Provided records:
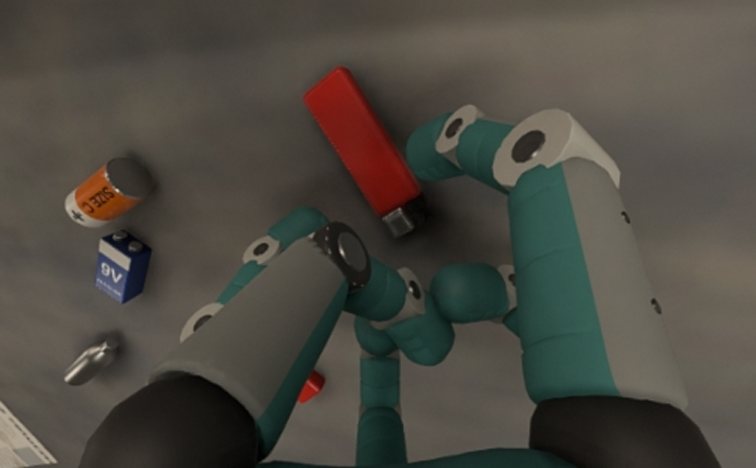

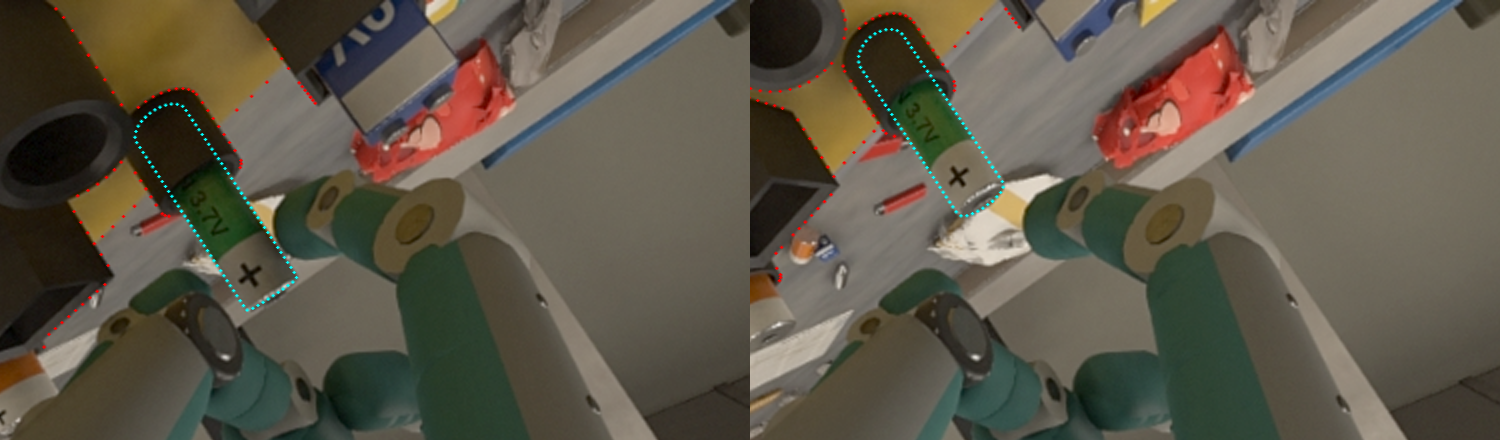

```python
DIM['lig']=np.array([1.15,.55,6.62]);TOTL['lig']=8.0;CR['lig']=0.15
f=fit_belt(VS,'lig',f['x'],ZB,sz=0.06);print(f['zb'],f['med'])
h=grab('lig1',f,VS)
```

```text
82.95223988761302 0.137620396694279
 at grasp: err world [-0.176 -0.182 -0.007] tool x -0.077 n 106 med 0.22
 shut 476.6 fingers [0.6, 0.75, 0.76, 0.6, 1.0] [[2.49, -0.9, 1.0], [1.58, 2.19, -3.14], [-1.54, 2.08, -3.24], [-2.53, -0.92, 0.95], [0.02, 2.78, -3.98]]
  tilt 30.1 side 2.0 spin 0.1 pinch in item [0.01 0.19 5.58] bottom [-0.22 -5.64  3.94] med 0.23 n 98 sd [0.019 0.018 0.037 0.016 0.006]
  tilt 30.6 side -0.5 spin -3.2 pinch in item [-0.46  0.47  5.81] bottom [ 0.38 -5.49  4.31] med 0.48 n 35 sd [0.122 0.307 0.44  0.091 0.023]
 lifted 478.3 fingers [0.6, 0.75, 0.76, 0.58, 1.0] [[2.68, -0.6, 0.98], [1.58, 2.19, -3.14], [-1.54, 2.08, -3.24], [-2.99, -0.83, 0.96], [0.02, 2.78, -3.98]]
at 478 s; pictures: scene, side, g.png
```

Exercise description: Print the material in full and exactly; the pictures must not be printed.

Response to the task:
```python
DIM['lig']=np.array([1.15,.55,6.62]);TOTL['lig']=8.0;CR['lig']=0.15
f=fit_belt(VS,'lig',f['x'],ZB,sz=0.06);print(f['zb'],f['med'])
h=grab('lig1',f,VS)
```

```text
82.95223988761302 0.137620396694279
 at grasp: err world [-0.176 -0.182 -0.007] tool x -0.077 n 106 med 0.22
 shut 476.6 fingers [0.6, 0.75, 0.76, 0.6, 1.0] [[2.49, -0.9, 1.0], [1.58, 2.19, -3.14], [-1.54, 2.08, -3.24], [-2.53, -0.92, 0.95], [0.02, 2.78, -3.98]]
  tilt 30.1 side 2.0 spin 0.1 pinch in item [0.01 0.19 5.58] bottom [-0.22 -5.64  3.94] med 0.23 n 98 sd [0.019 0.018 0.037 0.016 0.006]
  tilt 30.6 side -0.5 spin -3.2 pinch in item [-0.46  0.47  5.81] bottom [ 0.38 -5.49  4.31] med 0.48 n 35 sd [0.122 0.307 0.44  0.091 0.023]
 lifted 478.3 fingers [0.6, 0.75, 0.76, 0.58, 1.0] [[2.68, -0.6, 0.98], [1.58, 2.19, -3.14], [-1.54, 2.08, -3.24], [-2.99, -0.83, 0.96], [0.02, 2.78, -3.98]]
at 478 s; pictures: scene, side, g.png
```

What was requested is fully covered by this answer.